Thursday, February 12, 2009

creative interpretations

and so i listen to Elizabeth Gilbert this morning giving a talk on TED.com...a link my mom sent me..she is talking about creative genius and how it all works....the funny thing is, here we all are, creative beings, struggling to explain our talents, our fears and our existence, and believing we are put here to do this work.   She believes that we are not a product of our own genius, but that of divine muse and fairies and thunderous trains of inspiration and I too feel that as part of this process...as I continue to work on my book, albeit sometimes much slower than i would like, I see the creative muse being tricky and coming in and out during times when we can't quite use them...inconvenient moments of flashed thoughts that occur right in the middle of something mundane and then they are gone...the pressure we put on ourselves to hold on tight to them and use them instead of allowing them to flow through us when we decide that they should.  This creative process of work and purpose.  As Elizabeth says, we have witnessed so many creative souls that are seemingly mad and suffering and dying to soon...that is the place we have somehow equated with great art....that is what i write about now and through my process.  I don't believe in the suffering and the despair of creativity.  I believe in the work, but not the idea that it should kill us and make us dark and withdrawn.  It should be celebrated and we should shout out with vibrant ferocity.  This is our place in the world.  We were born with bigger ears to hear notes, or strong eyes to see things others can't, or minds that hear words from the desert, and we must embrace them as an athlete embraces their height, size and skill.
we are athletes of the creative ranks and for all intesive purposes, our contracts should be in the millions and we should be traded and they should change the Super Bowl to the Super Show and we could all be in it every year.  This is our journey on a daily basis and it is sometimes a  hard one, but it should not be one that we struggle to live with.  it should be one that we strive to live with.

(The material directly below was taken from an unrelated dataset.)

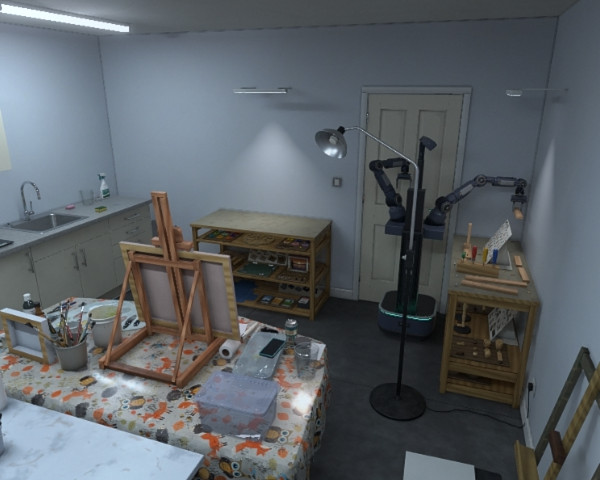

"The divine cockeyed genius assigned to your case...."  these are her words, but wow do they ring true.  If you think of your own creative gift as a character who was assigned to you, it makes sense...i see them as the Shakespearean clowns who grace the stage with a purpose that few recognize, but they are there to remind us what this is all about.  So here is to all of our "cockeyed geniuses"....let them play on your stage.

Love and Understanding.

2 comments:

Nita June said...

wonderfully true words my love... thank you!

Anonymous said...

oh! I LOVED Elizabeth's talk on TED. I'm starting to think the creative genius assigned to my case is my great grand-pa Felts, whom my mother says wrote very similarly to the way i write. Never knew him... but on the days when creativity flows through me, I do believe something/one is there, inspiring me along the way.